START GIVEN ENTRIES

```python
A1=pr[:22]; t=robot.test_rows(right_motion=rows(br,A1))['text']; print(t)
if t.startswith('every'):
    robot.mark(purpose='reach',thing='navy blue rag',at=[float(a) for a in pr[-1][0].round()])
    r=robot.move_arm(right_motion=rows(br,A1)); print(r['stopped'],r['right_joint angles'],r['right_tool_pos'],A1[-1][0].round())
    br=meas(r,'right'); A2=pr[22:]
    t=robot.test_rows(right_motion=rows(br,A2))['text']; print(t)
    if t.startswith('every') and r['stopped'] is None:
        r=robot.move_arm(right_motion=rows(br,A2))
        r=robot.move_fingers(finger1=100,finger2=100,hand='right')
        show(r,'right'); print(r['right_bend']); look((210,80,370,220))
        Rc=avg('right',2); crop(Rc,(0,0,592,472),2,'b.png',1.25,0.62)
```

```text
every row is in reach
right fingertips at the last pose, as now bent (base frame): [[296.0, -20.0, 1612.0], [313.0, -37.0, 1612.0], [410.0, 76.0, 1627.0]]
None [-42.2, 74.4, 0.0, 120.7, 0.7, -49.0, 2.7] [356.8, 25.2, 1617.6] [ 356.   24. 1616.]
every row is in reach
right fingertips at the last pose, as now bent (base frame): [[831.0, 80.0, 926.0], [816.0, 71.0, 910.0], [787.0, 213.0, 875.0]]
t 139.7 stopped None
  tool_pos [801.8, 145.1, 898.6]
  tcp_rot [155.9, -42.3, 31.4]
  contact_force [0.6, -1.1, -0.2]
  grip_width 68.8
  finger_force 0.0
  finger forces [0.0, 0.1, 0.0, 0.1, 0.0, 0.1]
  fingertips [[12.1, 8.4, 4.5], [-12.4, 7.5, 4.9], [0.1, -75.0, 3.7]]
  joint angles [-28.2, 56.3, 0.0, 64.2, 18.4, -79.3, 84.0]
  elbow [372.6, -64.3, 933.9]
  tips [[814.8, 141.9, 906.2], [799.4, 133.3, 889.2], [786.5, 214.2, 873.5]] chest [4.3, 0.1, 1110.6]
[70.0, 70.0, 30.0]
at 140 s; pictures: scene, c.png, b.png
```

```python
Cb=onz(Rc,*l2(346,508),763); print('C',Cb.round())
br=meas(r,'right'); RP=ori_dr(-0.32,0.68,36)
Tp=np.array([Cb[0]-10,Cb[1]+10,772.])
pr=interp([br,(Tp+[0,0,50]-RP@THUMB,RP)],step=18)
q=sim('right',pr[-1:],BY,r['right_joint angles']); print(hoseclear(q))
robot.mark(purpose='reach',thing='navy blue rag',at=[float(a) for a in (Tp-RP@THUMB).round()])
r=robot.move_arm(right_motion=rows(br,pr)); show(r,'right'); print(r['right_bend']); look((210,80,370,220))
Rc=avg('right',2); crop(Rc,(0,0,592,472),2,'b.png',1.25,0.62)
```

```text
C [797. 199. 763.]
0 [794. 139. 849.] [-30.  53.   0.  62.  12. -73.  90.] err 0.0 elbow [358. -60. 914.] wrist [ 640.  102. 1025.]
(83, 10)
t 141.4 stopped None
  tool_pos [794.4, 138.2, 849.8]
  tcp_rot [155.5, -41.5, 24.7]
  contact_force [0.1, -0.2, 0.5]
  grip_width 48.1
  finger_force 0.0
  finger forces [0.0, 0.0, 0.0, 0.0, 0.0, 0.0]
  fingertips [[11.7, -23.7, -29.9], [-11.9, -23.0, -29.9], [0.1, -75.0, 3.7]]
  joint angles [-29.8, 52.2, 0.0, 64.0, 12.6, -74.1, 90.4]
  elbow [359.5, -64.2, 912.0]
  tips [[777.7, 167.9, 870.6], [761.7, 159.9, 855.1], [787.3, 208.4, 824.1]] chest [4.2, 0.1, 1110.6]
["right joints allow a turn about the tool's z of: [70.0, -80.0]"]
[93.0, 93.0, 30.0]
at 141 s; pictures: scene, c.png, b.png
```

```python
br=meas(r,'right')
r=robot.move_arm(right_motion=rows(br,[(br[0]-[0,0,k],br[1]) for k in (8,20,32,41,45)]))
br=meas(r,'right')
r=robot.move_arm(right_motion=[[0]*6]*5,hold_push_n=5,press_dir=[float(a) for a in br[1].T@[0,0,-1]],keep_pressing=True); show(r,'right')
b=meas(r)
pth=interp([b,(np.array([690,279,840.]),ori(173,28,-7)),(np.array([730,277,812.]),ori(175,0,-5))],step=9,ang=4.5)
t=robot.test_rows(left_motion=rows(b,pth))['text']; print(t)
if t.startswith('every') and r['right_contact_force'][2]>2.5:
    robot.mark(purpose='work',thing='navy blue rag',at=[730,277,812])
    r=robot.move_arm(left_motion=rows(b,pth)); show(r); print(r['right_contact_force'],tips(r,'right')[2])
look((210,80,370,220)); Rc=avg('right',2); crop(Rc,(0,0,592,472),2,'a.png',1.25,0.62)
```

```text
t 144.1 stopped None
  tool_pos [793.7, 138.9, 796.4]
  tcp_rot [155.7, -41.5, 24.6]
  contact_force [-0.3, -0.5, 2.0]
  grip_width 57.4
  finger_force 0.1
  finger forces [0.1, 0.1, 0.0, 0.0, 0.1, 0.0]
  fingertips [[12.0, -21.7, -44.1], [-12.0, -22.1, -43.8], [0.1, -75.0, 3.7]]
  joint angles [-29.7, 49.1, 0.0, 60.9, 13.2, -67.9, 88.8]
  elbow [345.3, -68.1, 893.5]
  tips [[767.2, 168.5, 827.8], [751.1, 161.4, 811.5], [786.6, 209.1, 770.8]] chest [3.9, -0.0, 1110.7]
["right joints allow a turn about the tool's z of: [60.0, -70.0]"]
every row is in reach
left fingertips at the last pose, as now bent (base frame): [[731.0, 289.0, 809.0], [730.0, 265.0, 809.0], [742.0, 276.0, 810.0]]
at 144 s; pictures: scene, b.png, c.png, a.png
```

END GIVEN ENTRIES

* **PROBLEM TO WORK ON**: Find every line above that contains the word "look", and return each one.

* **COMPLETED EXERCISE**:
        show(r,'right'); print(r['right_bend']); look((210,80,370,220))
r=robot.move_arm(right_motion=rows(br,pr)); show(r,'right'); print(r['right_bend']); look((210,80,370,220))
look((210,80,370,220)); Rc=avg('right',2); crop(Rc,(0,0,592,472),2,'a.png',1.25,0.62)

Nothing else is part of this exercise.